Jane, entre jadeos, sonrió con la boca apenas abierta. Era una sonrisa rota, pero real. Por primera vez en muchas semanas, alguien la hacía sentir acompañada.
~ HOSPITAL CENTRAL DE MIAMI – 31 DE OCTUBRE DE 1997 – 4:37 A.M. ~
Después de más de quince horas de gritos ahogados, contracciones que desgarraban y lagunas de conciencia, Jane Miller finalmente dio a luz.
La habitación estaba envuelta en una luz blanca y opaca. Las sábanas estaban empapadas en sudor, y Jane tenía los ojos semicerrados, la piel pálida y los labios partidos. Pero aún así, sostenía con fuerza a la criatura que le habían colocado sobre el pecho una niña diminuta, de piel rosada y cuerpo tembloroso, con los puñitos cerrados como si ya viniera al mundo lista para pelear.
— Cuarenta y nueve coma tres centímetros... Tres kilos clavados — Anunció con voz seca la pediatra mientras llenaba una hoja con trazos mecánicos. Era como si esa niña no fuera más que otra cifra para registrar.
Jane no la escuchaba. Sus sentidos estaban centrados en la criatura que había acunado instintivamente contra su pecho. Su cuerpo todavía dolía, su cabello estaba pegado al rostro, y sus piernas no dejaban de temblar. Pero su mirada estaba serena. Había un tipo de calma extraña que sólo sienten las mujeres cuando sobreviven al infierno del parto, la calma de quien ha vencido algo imposible.

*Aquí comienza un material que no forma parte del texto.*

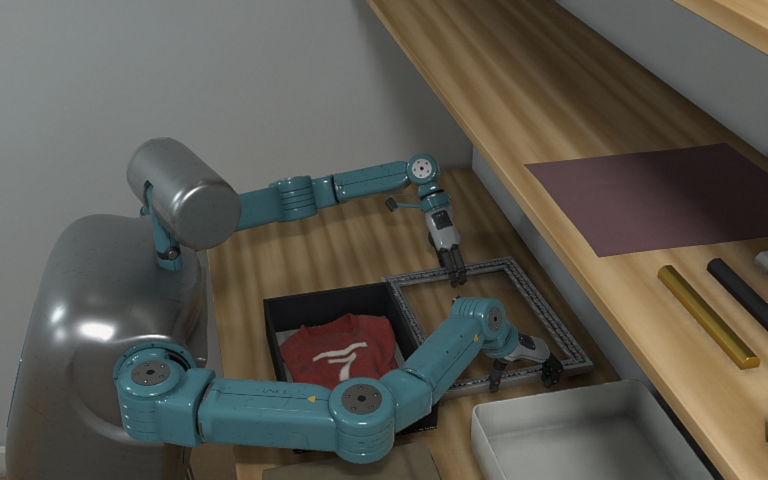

La pequeña buscó instintivamente el pecho, y Jane, sin pensarlo, guió su boquita hasta su seno. La conexión fue inmediata. Los ojos de Jane se llenaron de lágrimas, esta vez no por dolor, sino por una ternura que la tomó desprevenida. La niña era tan frágil, tan suya… Como una muñeca de porcelana rescatada de una tormenta.
La puerta del cuarto se abrió con un crujido perezoso. Y allí estaba Deke, con su ropa arrugada, aliento a cerveza y la misma expresión vacía con la que había vivido los últimos meses. Se acercó sin prisa, miró a la niña como quien observa un objeto que no pidió y suspiró con desprecio.